El pasado 8 de noviembre Donald Trump fue elegido presidente de los Estados Unidos. Desde entonces varios artículos han acusado a grandes compañías tecnológicas como Google y Facebook de diseminar falsas noticias y rumores, que habrían tenido peso en la elección del nuevo presidente. Una de las mentiras que ha resultado más influyente en la votación ha sido la que aseguraba que el papa Francisco daba su apoyo a Trump. El propio Mark Zuckerberg, preocupado por las acusaciones, se excusaba días atrás alegando que: “Of all the content on Facebook, more than 99 percent of what people see is authentic. Only a very small amount is fake news and hoaxes”, explicaba el portal Gizmodo.

Tanto Google como Facebook –que hasta la fecha no han querido nunca asumir ninguna responsabilidad en cuanto al contenido que circula por sus plataformas– han declarado la guerra a las webs de noticias falsas, tras descubrir que en Macedonia se estaban creando webs con la única finalidad de difundir mentiras sobre Hillary Clinton. Estas informaciones, que luego eran compartidas masivamente, permitían a esas mismas webs percibir dinero a través de la publicidad que les colocaba el AdSense de Google. Buzzfeed destapó la noticia. Macedonia es hoy sinónimo de difusión masiva de noticias falsas, pero no es el único ejemplo, ni tan siquiera el mejor.

Ninguna de las compañías ha detallado cómo conseguirá acabar con las noticias falsas que circulan en sus plataformas. De momento, aseguran que no podrán obtener anuncios a través de ellas, aunque reconocen que no saben cómo identificarán dichas páginas. Resulta inquietante que dos grandes de Sillicon Valley, incansables pregoneros de valores tan de moda como la colaboración, la transparencia y la propagación de contenidos generados por los usuarios se planteen ahora prácticas tan contrarias como la censura.

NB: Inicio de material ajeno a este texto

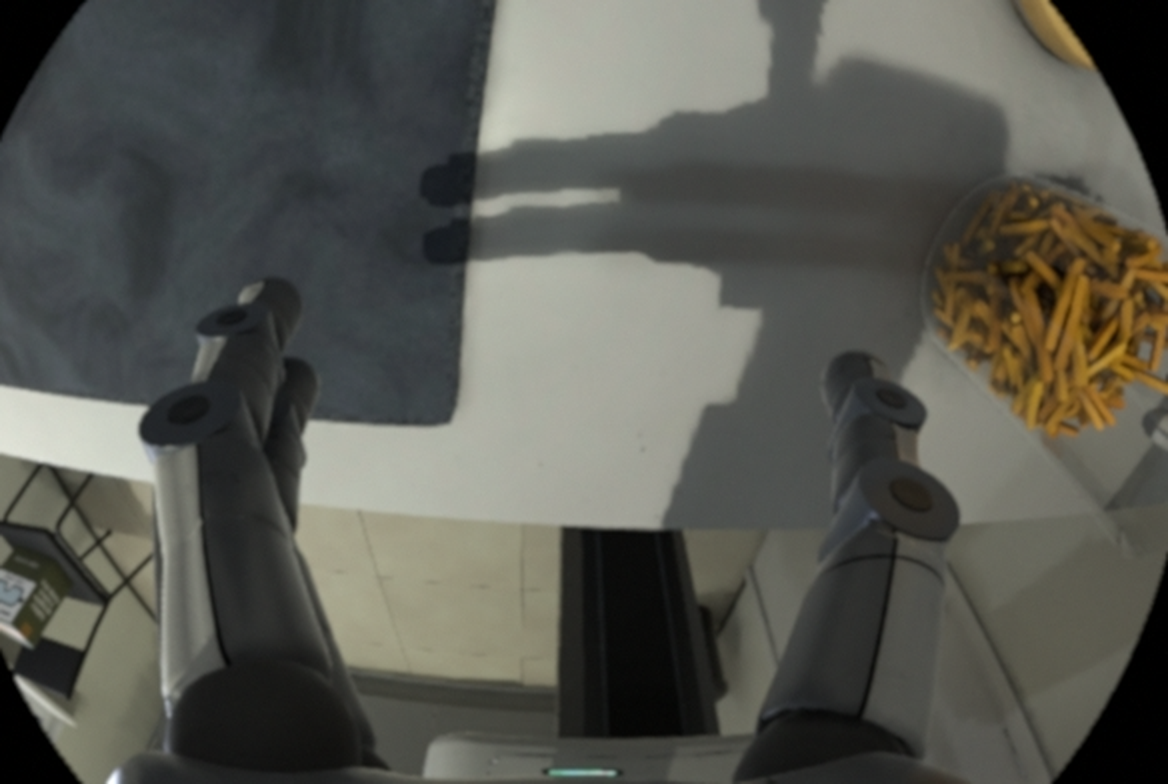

La directora del Tow Center for Digital Journalism de la Universidad de Columbia, Emily Bell, hace tiempo que alerta del poder desmesurado de los gigantes de Sillicon Valley. En un artículo de hace unos meses señalaba que los ciudadanos no hemos prestado demasiada atención al hecho de que las empresas periodísticas han perdido el monopolio de la distribución de las noticias. Ahora hay otros actores en juego que tienen un enorme poder de influencia, aunque ninguna responsabilidad para con la democracia. Bell reclamaba recientemente que Facebook, «now the most influential and powerful publisher in the world», deje de una vez de espolsarse las culpas y asuma responsabilidades editoriales –sí, editoriales. (Todo aquel interesado en la intersección entre periodismo y redes sociales debe seguir la pista de Bell).

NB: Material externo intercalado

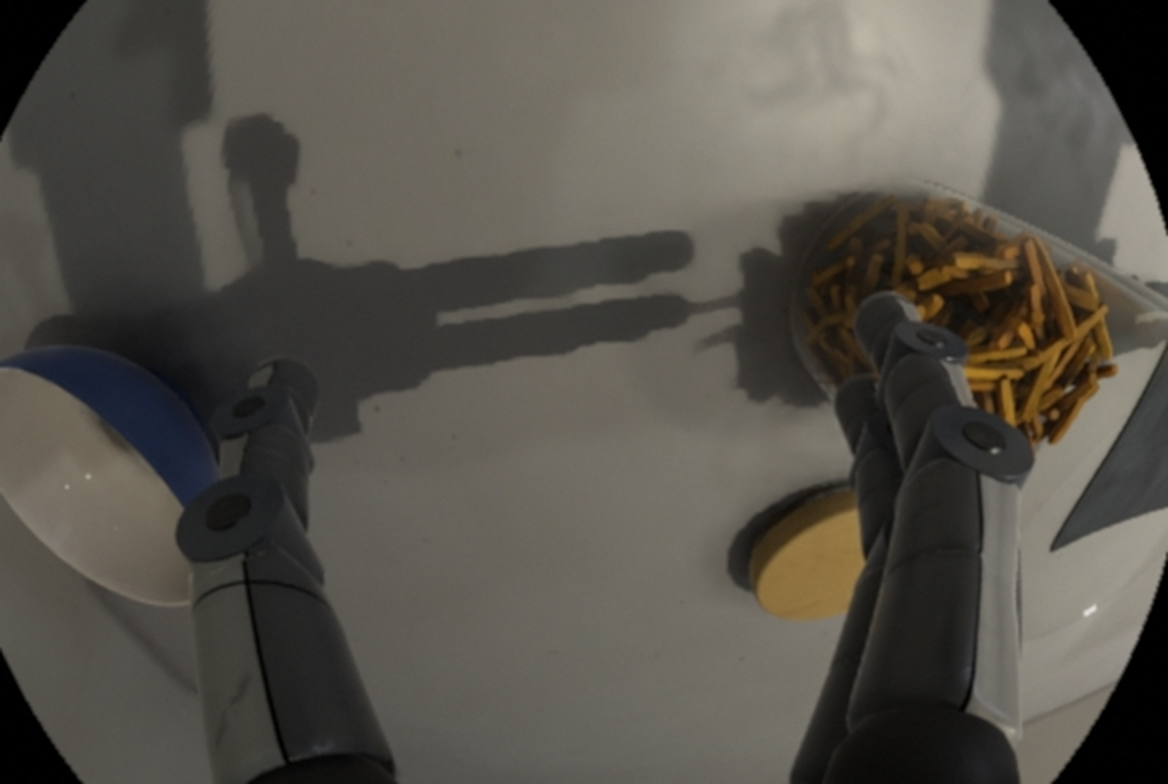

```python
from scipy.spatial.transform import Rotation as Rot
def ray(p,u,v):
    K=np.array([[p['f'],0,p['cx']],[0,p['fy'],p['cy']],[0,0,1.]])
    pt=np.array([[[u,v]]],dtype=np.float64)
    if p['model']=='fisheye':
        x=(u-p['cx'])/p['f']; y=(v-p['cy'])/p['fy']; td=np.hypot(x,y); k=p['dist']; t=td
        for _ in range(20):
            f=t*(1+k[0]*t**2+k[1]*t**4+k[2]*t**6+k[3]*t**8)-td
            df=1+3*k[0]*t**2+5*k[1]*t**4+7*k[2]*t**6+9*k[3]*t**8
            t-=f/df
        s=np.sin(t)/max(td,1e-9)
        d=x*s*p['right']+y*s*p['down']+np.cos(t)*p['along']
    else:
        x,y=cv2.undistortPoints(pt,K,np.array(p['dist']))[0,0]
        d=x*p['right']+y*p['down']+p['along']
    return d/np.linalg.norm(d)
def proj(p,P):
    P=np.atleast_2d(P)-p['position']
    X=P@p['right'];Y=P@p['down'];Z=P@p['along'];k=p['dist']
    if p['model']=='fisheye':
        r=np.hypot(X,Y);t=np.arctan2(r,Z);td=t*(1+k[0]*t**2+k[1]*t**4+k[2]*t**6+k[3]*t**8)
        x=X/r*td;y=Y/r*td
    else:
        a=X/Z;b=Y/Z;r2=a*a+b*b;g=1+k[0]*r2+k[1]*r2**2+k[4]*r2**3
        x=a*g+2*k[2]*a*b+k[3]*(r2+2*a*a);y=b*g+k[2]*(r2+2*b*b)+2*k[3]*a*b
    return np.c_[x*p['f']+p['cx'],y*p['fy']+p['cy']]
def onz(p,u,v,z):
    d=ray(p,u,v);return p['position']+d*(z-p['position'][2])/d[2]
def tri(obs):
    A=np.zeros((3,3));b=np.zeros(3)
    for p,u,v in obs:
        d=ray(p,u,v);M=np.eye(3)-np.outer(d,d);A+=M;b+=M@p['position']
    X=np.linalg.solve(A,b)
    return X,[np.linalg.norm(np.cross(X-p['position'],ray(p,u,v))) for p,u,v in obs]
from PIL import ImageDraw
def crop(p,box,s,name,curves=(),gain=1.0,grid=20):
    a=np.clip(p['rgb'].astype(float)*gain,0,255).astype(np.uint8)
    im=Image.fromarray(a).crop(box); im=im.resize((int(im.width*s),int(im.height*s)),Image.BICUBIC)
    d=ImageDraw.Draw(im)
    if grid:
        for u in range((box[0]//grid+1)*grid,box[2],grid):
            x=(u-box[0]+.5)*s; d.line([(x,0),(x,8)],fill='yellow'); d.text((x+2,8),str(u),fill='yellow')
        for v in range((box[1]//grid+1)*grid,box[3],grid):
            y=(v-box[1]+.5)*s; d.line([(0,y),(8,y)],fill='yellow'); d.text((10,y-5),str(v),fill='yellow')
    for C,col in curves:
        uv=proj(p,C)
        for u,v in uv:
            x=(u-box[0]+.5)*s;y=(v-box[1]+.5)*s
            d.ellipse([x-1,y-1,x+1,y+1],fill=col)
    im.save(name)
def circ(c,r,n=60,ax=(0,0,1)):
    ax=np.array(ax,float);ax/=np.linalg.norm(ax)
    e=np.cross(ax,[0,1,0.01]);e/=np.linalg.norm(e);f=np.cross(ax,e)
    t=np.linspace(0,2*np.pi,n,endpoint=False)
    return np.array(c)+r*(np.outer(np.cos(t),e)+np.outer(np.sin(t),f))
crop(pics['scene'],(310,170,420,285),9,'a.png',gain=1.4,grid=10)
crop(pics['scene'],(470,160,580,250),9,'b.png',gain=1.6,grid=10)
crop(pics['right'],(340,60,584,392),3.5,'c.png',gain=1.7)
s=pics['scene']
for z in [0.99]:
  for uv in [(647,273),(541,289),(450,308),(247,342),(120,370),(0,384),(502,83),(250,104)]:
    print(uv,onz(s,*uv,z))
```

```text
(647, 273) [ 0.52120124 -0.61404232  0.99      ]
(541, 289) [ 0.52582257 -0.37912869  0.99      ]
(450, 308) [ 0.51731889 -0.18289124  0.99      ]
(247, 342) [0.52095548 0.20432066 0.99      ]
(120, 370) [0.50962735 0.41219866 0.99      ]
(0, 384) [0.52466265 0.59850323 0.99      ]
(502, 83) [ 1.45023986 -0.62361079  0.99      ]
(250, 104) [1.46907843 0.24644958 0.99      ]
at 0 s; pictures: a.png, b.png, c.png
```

No es la primera vez que la empresa de Zuckerberg se ve envuelta en polémicas acerca de su percepción de la objetividad. El pasado mes de mayo, algunos ex trabajadores revelaron que el proceso de curación de los contenidos que el usuario recibe en su TL era llevado a cabo por un equipo humano y respondía a criterios editoriales. Quedaba así desmentida la idea de que un algoritmo, algo que identificamos más con la neutralidad y la objetividad, se encargaba de ello, tal y como hasta entonces sostenía Facebook.

¿Las empresas tecnológicas, como Google, Facebook y Twitter, deben ser consideradas tan sólo como plataformas sociales o como medios de comunicación, asumiendo responsabilidades editoriales? ¿Cómo distinguir y frenar la información que circula a través de estas plataformas? En definitiva, ¿para cuándo una reflexión pausada acerca del poder de las empresas de distribución de contenidos? Hace tiempo que han demostrado tener una enorme influencia en los procesos electorales. De hecho, hace ocho años, cuando permitieron la entrada del primer presidente negro a la Casa Blanca, Barack Obama, parecían la panacea. Hoy, tras la elección de Trump, son el demonio. Ni calvo, ni con tres pelucas: las redes sociales son herramientas imprescindibles en la formación de la opinión pública en el siglo XXI. Es urgente empezar a debatir pausada y profundamente sobre su relevante papel en el escenario mediático-democrático actual.